- Irene Merryweather. Art by Reilly Brown.

Publication information
- Publisher: Marvel Comics
- First appearance: Cable #48 (Nov. 1997)
- Created by: James Robinson (writer) José Ladrönn (artist)

In-story information
- Alter ego: Irene Merryweather
- Team affiliations: Daily Bugle Providence
- Supporting character of: Cable & Deadpool
- Notable aliases: Chronicler

= Irene Merryweather =

Irene Merryweather, also known as the Chronicler, is a fictional character appearing in American comic books published by Marvel Comics. A former reporter, she now acts as a friend and confidante of Cable and was formerly his chief of staff at Providence before its destruction.

Irene Merryweather made her live-action film debut cameo in Deadpool 2 (2018), played by Sonia Sunger.

==Publication history==
Irene Merryweather first appeared in Cable #48 (Nov. 1997) and was created by James Robinson and José Ladrönn.

==Fictional character biography==
Irene always wanted to be a serious reporter working for the Daily Bugle, but she got stuck working for the tabloid The Inquiring Eye. When asked by her editor to investigate Sebastian Shaw and the Hellfire Club, Irene gets drawn into a conspiracy to kill Cable. Irene returns to her office, but finds her co-workers killed by Hellfire Club agents, who attempt to kill her. Cable appears and saves her. He tells Irene that he is from the future and hires Irene to be his chronicler. Cable wants Irene to write down his life so that other people may know about him and his missions, should he get killed. Irene accepts, but soon finds out that working with Cable is not easy; Cable leaves her behind in Switzerland, when he feels that his mission endangers her and she has to return to New York City on her own. Over the next few months, Irene and Cable become close friends, though she often disagrees with him and calls him on bad decisions. Working for Cable, she also is a witness to many incredible events and lands a job as a reporter for the Daily Bugle by writing about them. During this time, Irene investigates the history of the Hellfire Club and Sebastian Shaw offers her a place in the Hellfire Club in return for her silence. Irene refuses.
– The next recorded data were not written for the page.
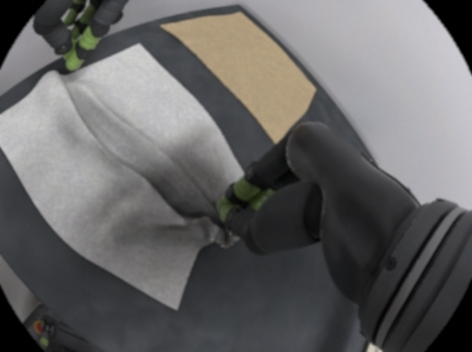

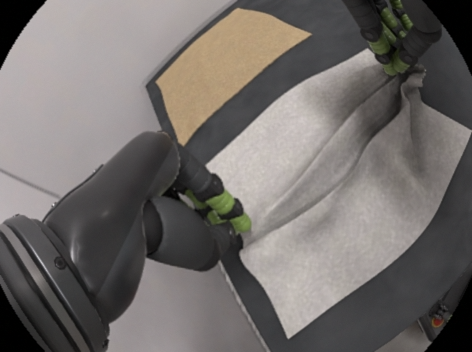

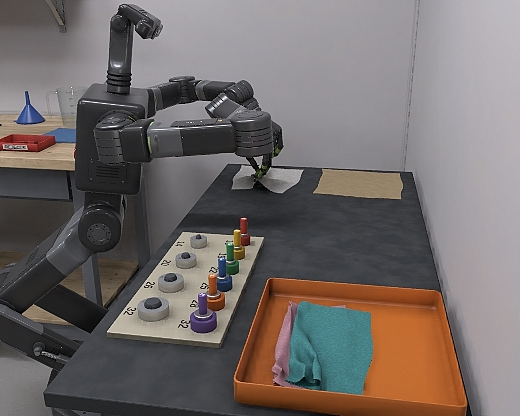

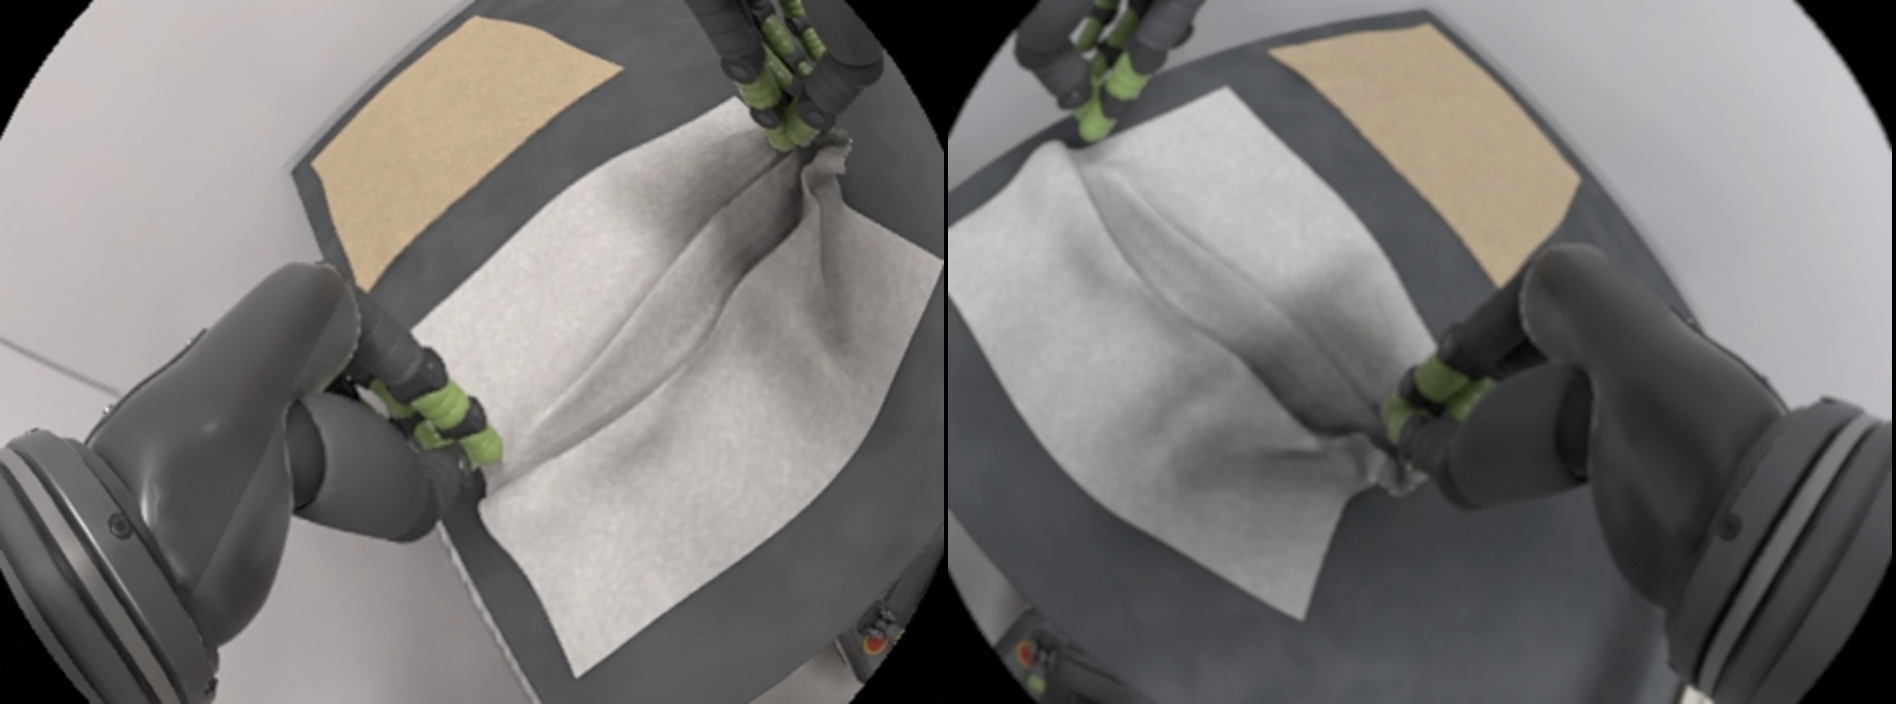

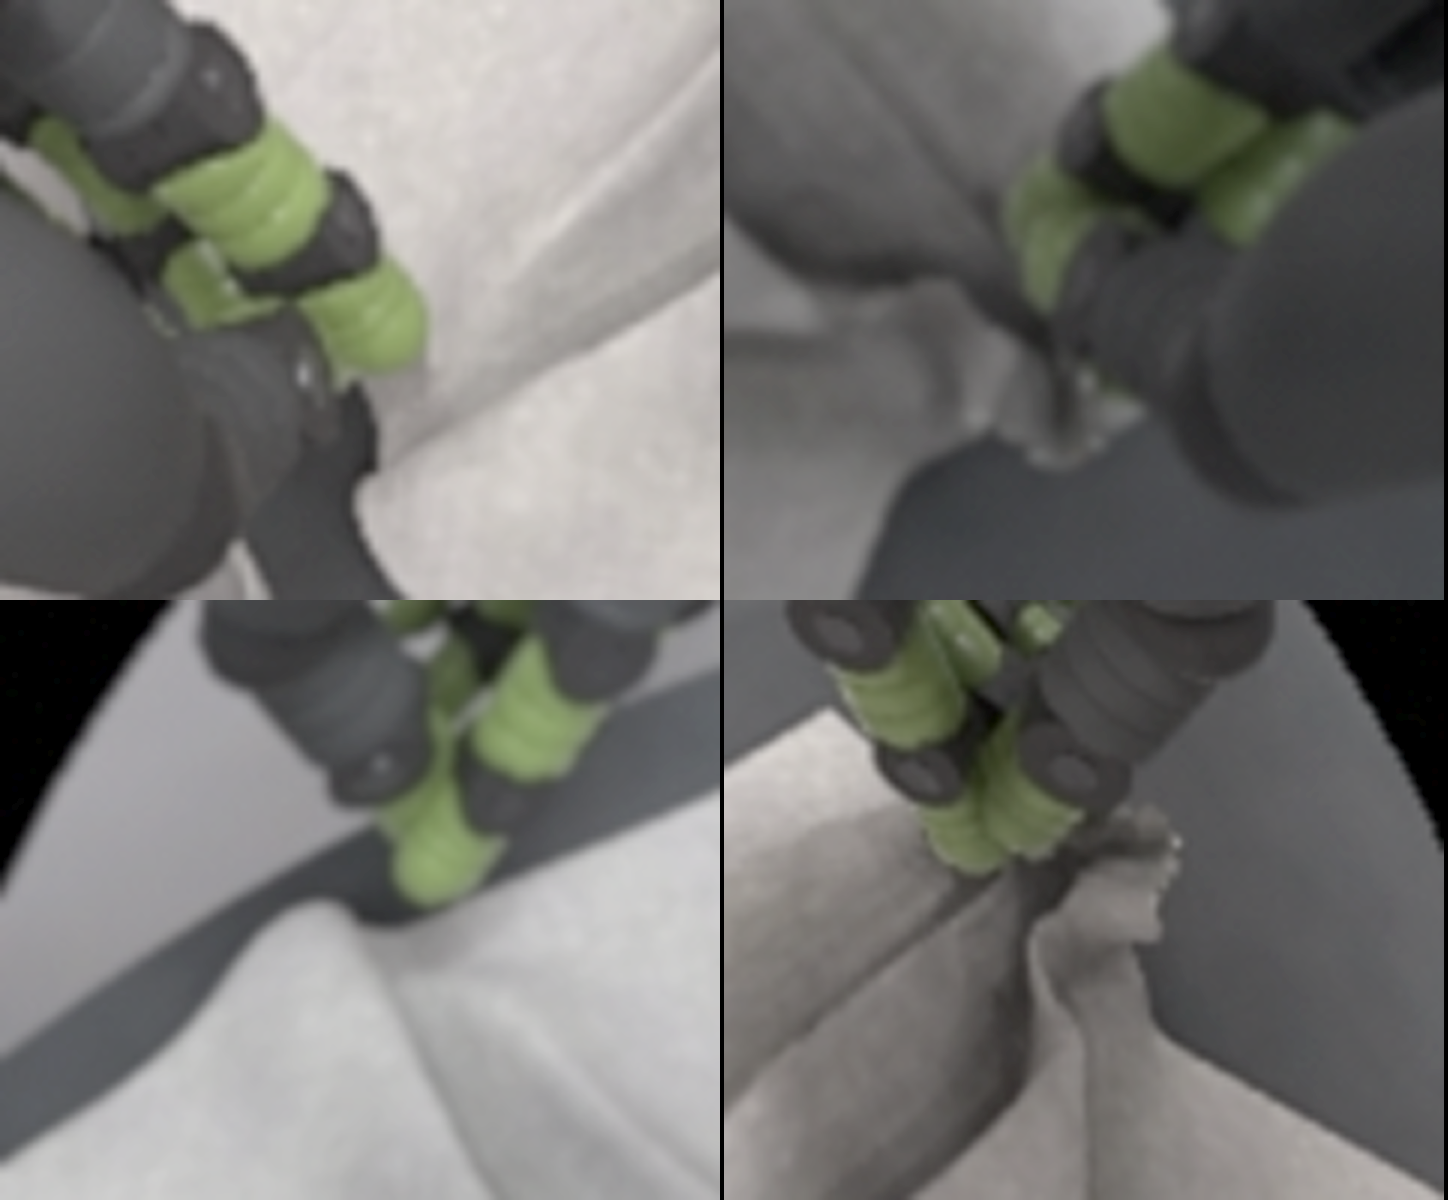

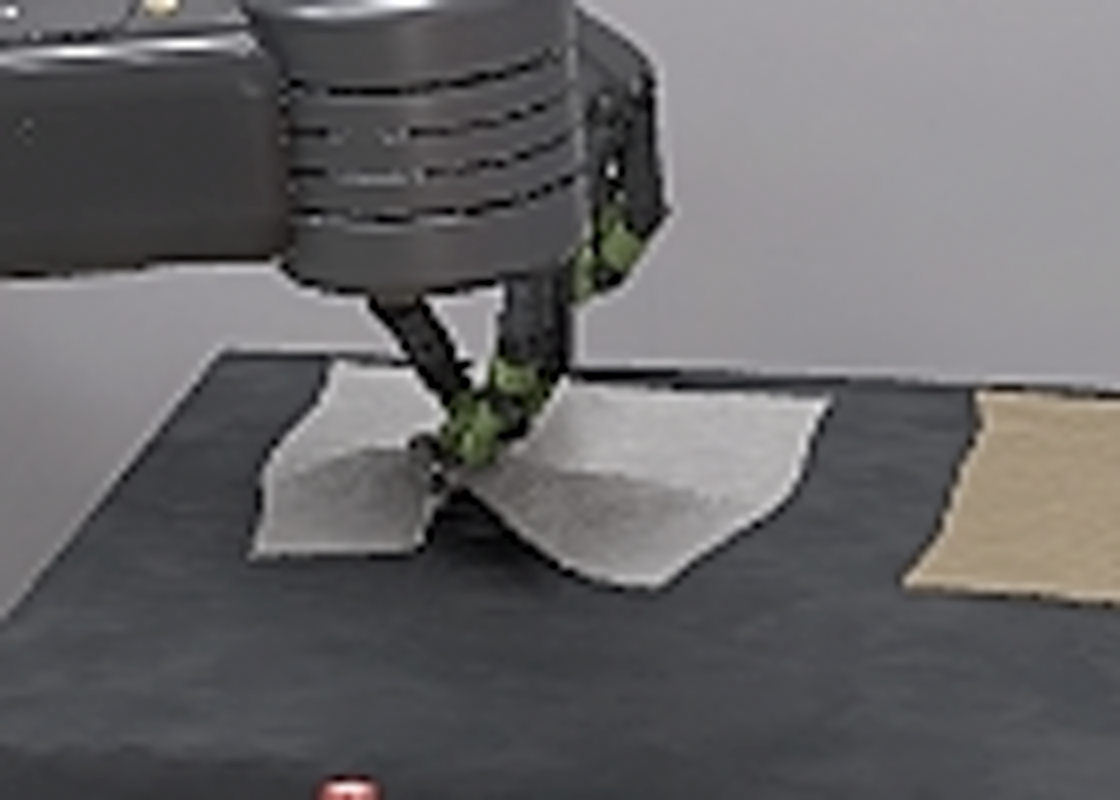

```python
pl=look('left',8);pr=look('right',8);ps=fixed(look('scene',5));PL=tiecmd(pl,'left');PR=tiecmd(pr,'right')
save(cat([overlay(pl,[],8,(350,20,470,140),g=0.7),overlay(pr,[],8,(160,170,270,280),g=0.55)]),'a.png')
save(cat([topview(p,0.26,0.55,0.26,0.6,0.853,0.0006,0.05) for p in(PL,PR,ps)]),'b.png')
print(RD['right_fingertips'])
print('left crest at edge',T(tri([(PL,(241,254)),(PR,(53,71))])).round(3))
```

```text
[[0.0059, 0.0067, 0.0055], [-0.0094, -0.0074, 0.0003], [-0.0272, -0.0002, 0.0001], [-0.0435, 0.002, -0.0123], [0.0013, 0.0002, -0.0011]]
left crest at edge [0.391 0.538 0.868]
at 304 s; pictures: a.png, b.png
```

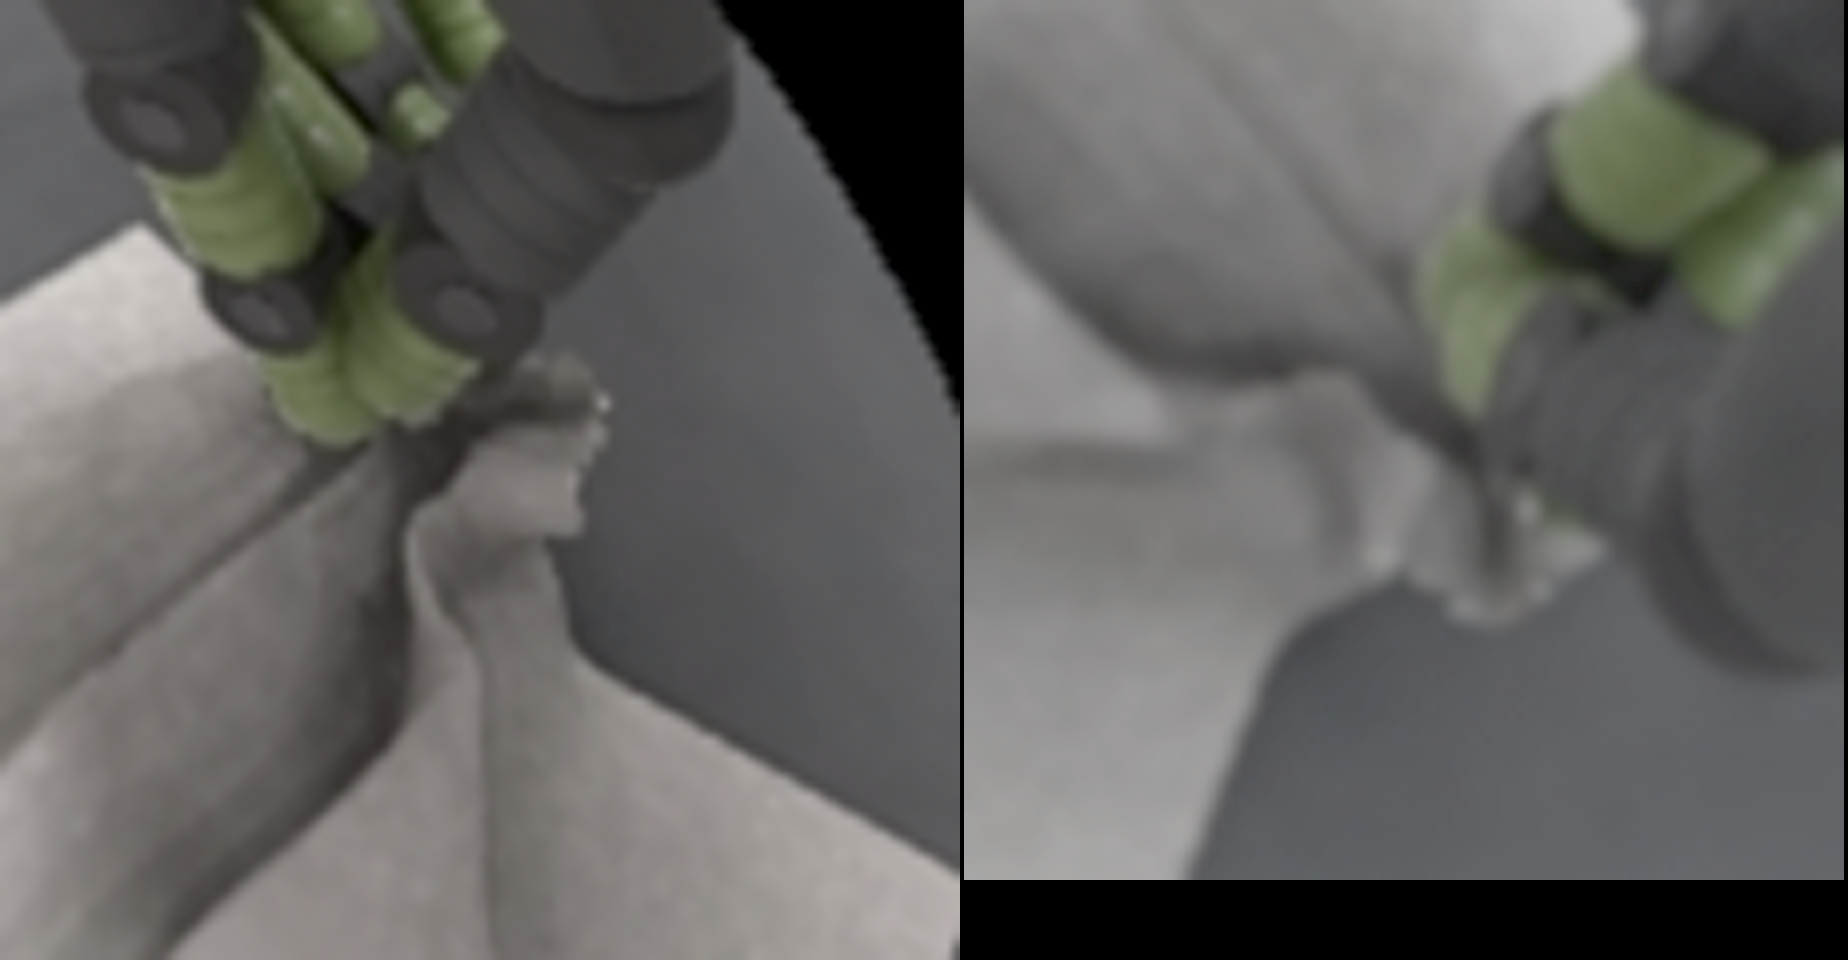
When Cable renames himself Soldier X and disappears, Irene starts to worry about him. Her work suffers as a result, but one year later she receives a message from him. He sends her his diaries and confides in her.

When he returns as Cable, she interviews the would-be mutant Messiah. She thinks Cable's power is getting to his head and calls him on it, even bringing a gun to her office to protect herself from him, should he go insane. When Cable secretly uses a virus to turn everybody on Earth pink, only to publicly restore them later to normal, he is lauded as a hero. Irene is fired though for bringing a gun to work. Without a job, Irene moves to Providence, an island-state created by Cable to be a utopia. She takes over administrative duties in the city and basically runs the whole city when Cable is on his missions. Irene even learns to put up with Deadpool, Cable's new associate, who often expresses a romantic interest in her. She doesn't return his feelings, seeing Deadpool as an idiot.

After the destruction of Providence by the Hecatomb, she is attacked by Sabretooth within the ruins of the island but is rescued by the timely intervention of Deadpool, leaving the island before it detonates. She later reappears in the final issue of Cable and Deadpool during a symbiote-dinosaur attack on New York.

Cable's evil clone Stryfe later forces Deadpool to murder Irene when he threatens the lives of Wade's family.

Irene is rescued from this by Cable, who performs extensive time travel. She now has a job working for a news-based website.

==In other media==
Irene Merryweather makes a cameo appearance in Deadpool 2, portrayed by an uncredited Sonia Sunger.